The Profile: The entrepreneur building the future of humanity & the Botox maker in crisis mode
This edition of The Profile features Max Hodak, Hilary Duff, Alpha School, Allergan, and more.
Good morning, friends!
The trailer for Netflix’s real estate reality show “Owning Manhattan” came out this week. The description is: “Ryan Serhant aims to break into the posh uptown housing market, but will team rivalries, egos, gossip and betrayals stand in the way of success?”
I wrote the first, in-depth profile of Ryan, and I’m really curious to see how the show portrays him, especially after spending months reporting, interviewing, and shadowing him.
When you work on a profile for that long, certain moments stay with you. For me, it was the instant he dropped the performance and let the real person surface. After hours together and dozens of interviews with people in his orbit, something finally cracked open.
He admitted the personal cost of ambition, the loneliness that sometimes shadows success, and the fear of letting people down. At one point he asked, “How do I stop caring about what other people think, and just live my life?”
And then came the quote I still think about today: “I’m definitely the kind of person who needs the adrenaline so I can use it as fuel.
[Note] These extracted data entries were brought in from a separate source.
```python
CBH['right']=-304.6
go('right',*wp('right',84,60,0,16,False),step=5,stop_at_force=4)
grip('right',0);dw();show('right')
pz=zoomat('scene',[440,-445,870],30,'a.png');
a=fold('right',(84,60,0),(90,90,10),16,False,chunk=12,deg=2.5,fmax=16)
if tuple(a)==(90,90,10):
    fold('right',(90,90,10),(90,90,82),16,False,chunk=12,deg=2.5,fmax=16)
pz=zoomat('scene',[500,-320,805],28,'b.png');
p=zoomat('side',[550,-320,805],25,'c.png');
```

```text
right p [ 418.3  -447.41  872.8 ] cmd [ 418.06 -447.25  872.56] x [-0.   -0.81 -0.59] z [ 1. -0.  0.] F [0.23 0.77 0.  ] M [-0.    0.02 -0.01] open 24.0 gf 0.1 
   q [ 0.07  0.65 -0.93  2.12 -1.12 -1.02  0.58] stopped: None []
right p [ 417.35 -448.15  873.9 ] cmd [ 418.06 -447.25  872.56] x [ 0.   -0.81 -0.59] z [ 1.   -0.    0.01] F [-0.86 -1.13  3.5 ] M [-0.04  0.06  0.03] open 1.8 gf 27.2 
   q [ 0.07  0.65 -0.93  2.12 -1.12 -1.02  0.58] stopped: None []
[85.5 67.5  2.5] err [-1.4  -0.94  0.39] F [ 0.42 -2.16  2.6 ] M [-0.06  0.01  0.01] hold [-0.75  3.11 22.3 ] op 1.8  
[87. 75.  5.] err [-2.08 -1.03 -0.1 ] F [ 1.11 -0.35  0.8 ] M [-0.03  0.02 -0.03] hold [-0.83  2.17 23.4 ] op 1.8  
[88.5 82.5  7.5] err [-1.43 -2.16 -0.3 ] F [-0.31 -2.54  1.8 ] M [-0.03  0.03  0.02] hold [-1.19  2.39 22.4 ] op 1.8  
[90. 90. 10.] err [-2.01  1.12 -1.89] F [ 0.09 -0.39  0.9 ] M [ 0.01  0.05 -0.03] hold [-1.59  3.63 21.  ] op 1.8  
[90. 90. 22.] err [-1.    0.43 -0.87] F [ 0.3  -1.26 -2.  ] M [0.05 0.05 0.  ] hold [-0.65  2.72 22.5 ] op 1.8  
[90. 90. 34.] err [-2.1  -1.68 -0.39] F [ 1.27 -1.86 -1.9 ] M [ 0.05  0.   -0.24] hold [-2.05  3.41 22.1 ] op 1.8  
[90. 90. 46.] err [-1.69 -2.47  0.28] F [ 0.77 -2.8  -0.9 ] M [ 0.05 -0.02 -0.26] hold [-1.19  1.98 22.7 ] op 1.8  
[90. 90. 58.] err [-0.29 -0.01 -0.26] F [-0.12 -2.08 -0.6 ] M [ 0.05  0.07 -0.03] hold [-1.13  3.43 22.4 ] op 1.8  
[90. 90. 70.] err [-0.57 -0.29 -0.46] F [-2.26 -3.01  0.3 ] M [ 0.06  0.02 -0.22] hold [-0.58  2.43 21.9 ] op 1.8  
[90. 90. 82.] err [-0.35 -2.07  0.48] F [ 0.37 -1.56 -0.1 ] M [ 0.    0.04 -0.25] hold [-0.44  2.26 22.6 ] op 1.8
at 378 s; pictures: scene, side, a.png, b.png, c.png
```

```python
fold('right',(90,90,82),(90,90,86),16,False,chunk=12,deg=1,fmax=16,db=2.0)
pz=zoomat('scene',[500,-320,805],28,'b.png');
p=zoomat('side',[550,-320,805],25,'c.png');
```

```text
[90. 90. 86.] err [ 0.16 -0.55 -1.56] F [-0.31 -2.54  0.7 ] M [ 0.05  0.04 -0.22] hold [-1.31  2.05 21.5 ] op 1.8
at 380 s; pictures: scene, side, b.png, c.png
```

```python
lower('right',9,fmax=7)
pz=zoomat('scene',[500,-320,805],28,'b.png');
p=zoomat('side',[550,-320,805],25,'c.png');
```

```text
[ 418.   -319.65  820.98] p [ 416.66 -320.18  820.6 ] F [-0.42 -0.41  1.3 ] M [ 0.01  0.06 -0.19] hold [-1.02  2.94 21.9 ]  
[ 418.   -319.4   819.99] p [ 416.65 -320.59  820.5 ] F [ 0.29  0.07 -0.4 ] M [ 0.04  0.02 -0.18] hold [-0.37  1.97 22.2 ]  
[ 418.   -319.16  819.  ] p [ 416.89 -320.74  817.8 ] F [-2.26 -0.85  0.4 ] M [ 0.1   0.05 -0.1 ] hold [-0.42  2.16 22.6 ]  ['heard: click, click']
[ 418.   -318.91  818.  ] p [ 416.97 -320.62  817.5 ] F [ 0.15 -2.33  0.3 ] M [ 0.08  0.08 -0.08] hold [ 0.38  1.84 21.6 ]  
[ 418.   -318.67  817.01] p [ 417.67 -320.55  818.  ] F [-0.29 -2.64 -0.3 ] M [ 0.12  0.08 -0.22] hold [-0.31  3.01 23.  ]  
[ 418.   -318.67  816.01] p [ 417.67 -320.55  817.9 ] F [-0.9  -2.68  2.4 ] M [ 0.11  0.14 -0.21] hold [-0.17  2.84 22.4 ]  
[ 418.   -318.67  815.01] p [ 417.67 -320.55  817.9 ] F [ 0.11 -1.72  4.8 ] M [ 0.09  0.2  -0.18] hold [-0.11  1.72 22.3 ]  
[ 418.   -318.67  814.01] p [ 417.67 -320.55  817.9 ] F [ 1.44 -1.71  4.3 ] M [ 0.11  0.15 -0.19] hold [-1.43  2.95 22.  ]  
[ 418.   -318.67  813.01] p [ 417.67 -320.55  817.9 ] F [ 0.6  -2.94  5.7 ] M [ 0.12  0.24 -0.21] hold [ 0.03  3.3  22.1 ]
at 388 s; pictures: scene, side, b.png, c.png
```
But if you’re not careful, that fuel will also burn your house down.”
That’s the contradiction at the heart of so many high achievers — the same force that propels you is the one that can consume you.
I’m now deep into reporting my next longform profile, which will be out in January. If you know someone who would enjoy these kinds of stories, I’d be grateful if you shared The Profile with them or encouraged them to subscribe.
And if you haven’t already, check out the Ryan Serhant profile below:
Ryan Serhant Won’t Stop Until He’s No. 1
In the greenroom at the TODAY show, Ryan Serhant, dressed in a tailored sage suit and sporting his signature gray hair, flips through notes as producers buzz around him.
PROFILES.
— The entrepreneur building the future of humanity [**HIGHLY RECOMMEND**]
— The performer making music again
— The ‘two-hour learning’ school under fire
— The Botox maker in crisis mode
— The $11-billion beauty company
PEOPLE TO KNOW.
The entrepreneur building the future of humanity: Max Hodak built Science Corp. by fusing biology and technology. After cofounding Neuralink, he launched his own company to develop Prima, a retinal implant that restored partial sight to patients blinded by macular degeneration. Now he’s pioneering biohybrid brain chips seeded with stem cells, designed to merge with neurons and translate thoughts into words, movement, and memory. Hodak’s mission is nothing short of rewriting the boundary between human and machine and turning the brain itself into living hardware. (TIME)
The performer making music again: Hilary Duff is back with “Mature,” her first new music in a decade — a sharp, shimmering pop track that lets her present self talk to the girl she used to be. After years of acting and raising four kids, she finally feels ready to say something real. The song bridges early-2000s Duff with a modern edge, marking the start of a true comeback. A docu-series and live performances are next, as she reintroduces herself on her own terms. (Vogue)
“I always knew I would come back whenever the timing felt right.”
COMPANIES TO WATCH.
The ‘two-hour learning’ school under fire: Alpha School promises “2 Hour Learning” with AI tutors, no traditional teachers, and relentless metrics, but in its Brownsville campus, families say that meant surveillance, pressure, and kids pushed to tears. Backed by billionaires and political leaders, Alpha showcases Brownsville as proof its model can uplift low-income communities, even as former students and parents describe educational gaps and emotional fallout. Critics argue the school treats children like data points in a tech experiment, using their struggles to market an unproven system. (WIRED)
“It switched from being about the kids to the metrics and the data and the numbers.”
The Botox maker in crisis mode: Anxious about looking “overdone,” beauty consumers are backing away from fillers and even Botox, which is forcing Allergan (the maker of Juvéderm and Botox) into crisis mode. Once the unrivaled giant of injectables, the company is now fighting falling sales, rising competitors, and horror stories of swollen lips, lingering filler, and counterfeit products. Allergan’s answer is a full-on rebrand, from “natural”-leaning campaigns to a new fast-fading “baby Botox” meant to lure hesitant newbies. Whether this reinvention works remains to be seen. (Bloomberg; alternate link)
“I had lumps and bumps that just would not go away. I looked insane.”
The $11-billion beauty company: Ulta is the unflashy giant of beauty retail, quietly conquering America from strip malls and suburban parking lots. Part Home Depot, part candy store, its 10,000-square-foot boxes mash drugstore staples with $500 hair dryers and prestige lipstick, all under one fluorescent roof. Led by former store worker–turned–CEO Kecia Steelman, Ulta is leaning into loyalty data, rural expansion, and a new online marketplace to stay ahead in a crowded, TikTok-fueled beauty boom. (Bloomberg; alternate link)
“America has a lot going on. But it all loves beauty.”